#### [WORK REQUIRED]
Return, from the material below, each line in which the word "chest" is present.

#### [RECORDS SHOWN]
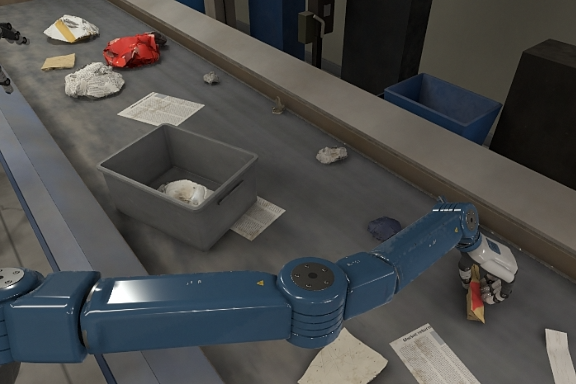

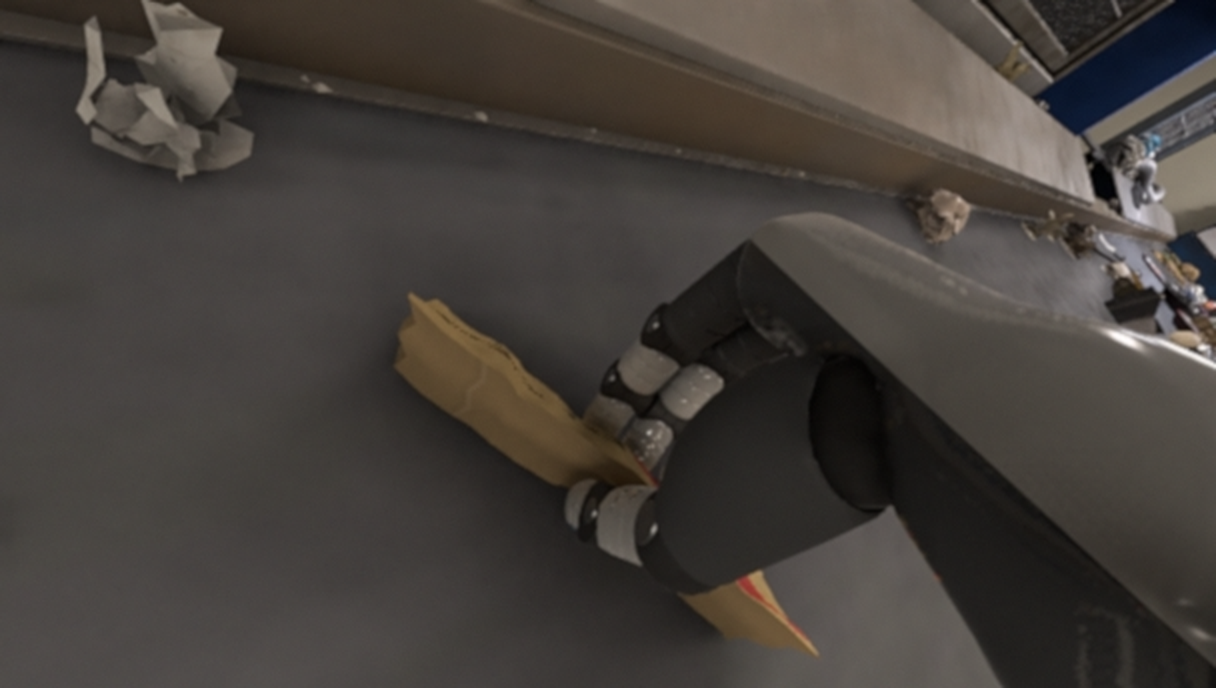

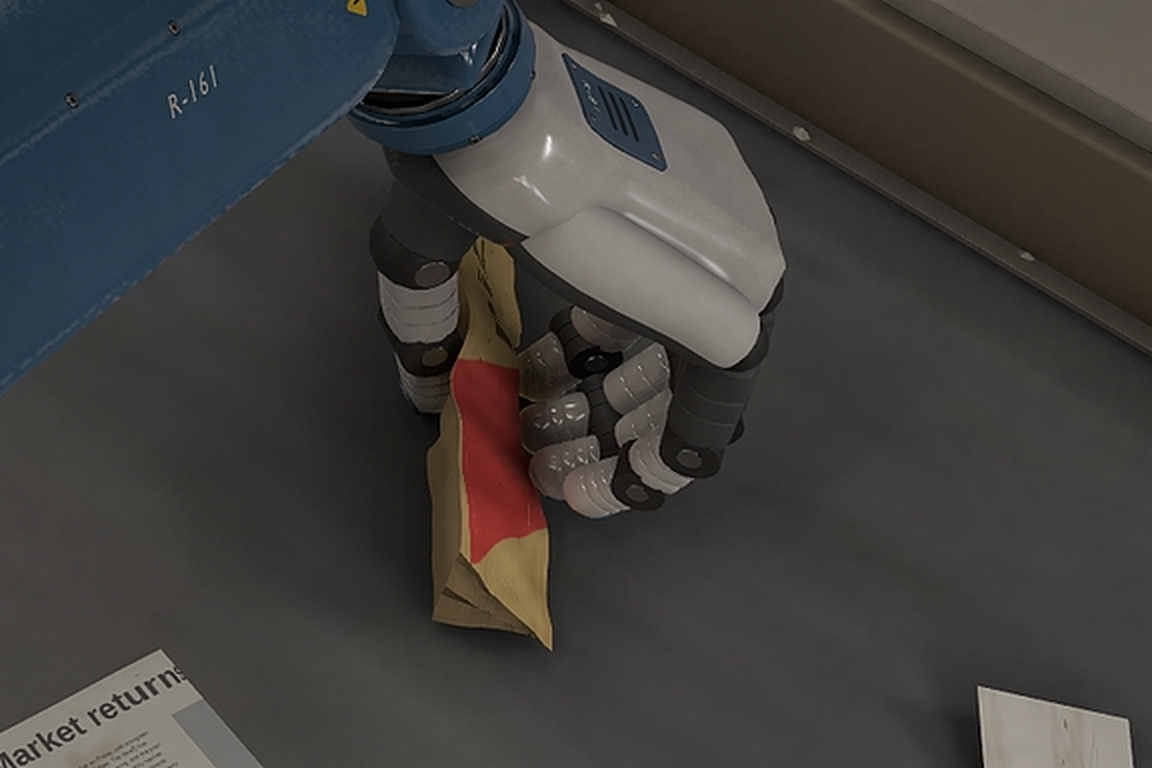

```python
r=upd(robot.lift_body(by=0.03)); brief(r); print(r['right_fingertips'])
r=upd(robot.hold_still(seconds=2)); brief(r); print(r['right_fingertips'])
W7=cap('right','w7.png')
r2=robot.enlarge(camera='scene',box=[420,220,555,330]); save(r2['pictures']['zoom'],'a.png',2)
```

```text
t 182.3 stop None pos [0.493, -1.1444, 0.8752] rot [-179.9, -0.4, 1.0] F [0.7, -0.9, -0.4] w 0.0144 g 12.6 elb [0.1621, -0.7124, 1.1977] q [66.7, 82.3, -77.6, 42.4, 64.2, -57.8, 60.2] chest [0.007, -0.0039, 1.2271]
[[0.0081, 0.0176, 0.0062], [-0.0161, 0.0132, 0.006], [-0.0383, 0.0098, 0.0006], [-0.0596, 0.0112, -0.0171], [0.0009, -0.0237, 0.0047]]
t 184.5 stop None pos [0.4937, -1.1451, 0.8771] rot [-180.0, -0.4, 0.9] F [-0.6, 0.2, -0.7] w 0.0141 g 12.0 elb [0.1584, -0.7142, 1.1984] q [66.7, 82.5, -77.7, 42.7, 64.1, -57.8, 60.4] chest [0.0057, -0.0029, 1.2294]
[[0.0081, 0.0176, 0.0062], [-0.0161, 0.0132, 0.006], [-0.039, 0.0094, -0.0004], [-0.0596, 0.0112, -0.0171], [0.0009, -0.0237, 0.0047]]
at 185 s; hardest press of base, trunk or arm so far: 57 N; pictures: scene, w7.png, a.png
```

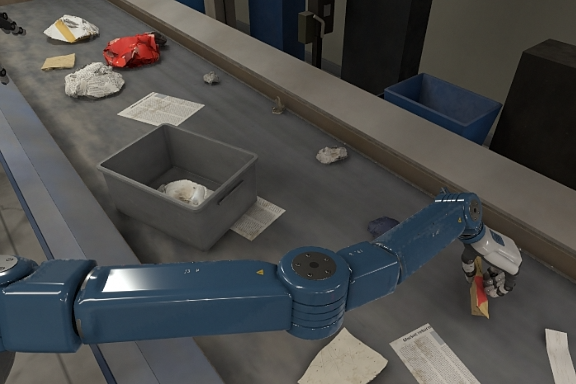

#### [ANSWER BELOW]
t 182.3 stop None pos [0.493, -1.1444, 0.8752] rot [-179.9, -0.4, 1.0] F [0.7, -0.9, -0.4] w 0.0144 g 12.6 elb [0.1621, -0.7124, 1.1977] q [66.7, 82.3, -77.6, 42.4, 64.2, -57.8, 60.2] chest [0.007, -0.0039, 1.2271]
t 184.5 stop None pos [0.4937, -1.1451, 0.8771] rot [-180.0, -0.4, 0.9] F [-0.6, 0.2, -0.7] w 0.0141 g 12.0 elb [0.1584, -0.7142, 1.1984] q [66.7, 82.5, -77.7, 42.7, 64.1, -57.8, 60.4] chest [0.0057, -0.0029, 1.2294]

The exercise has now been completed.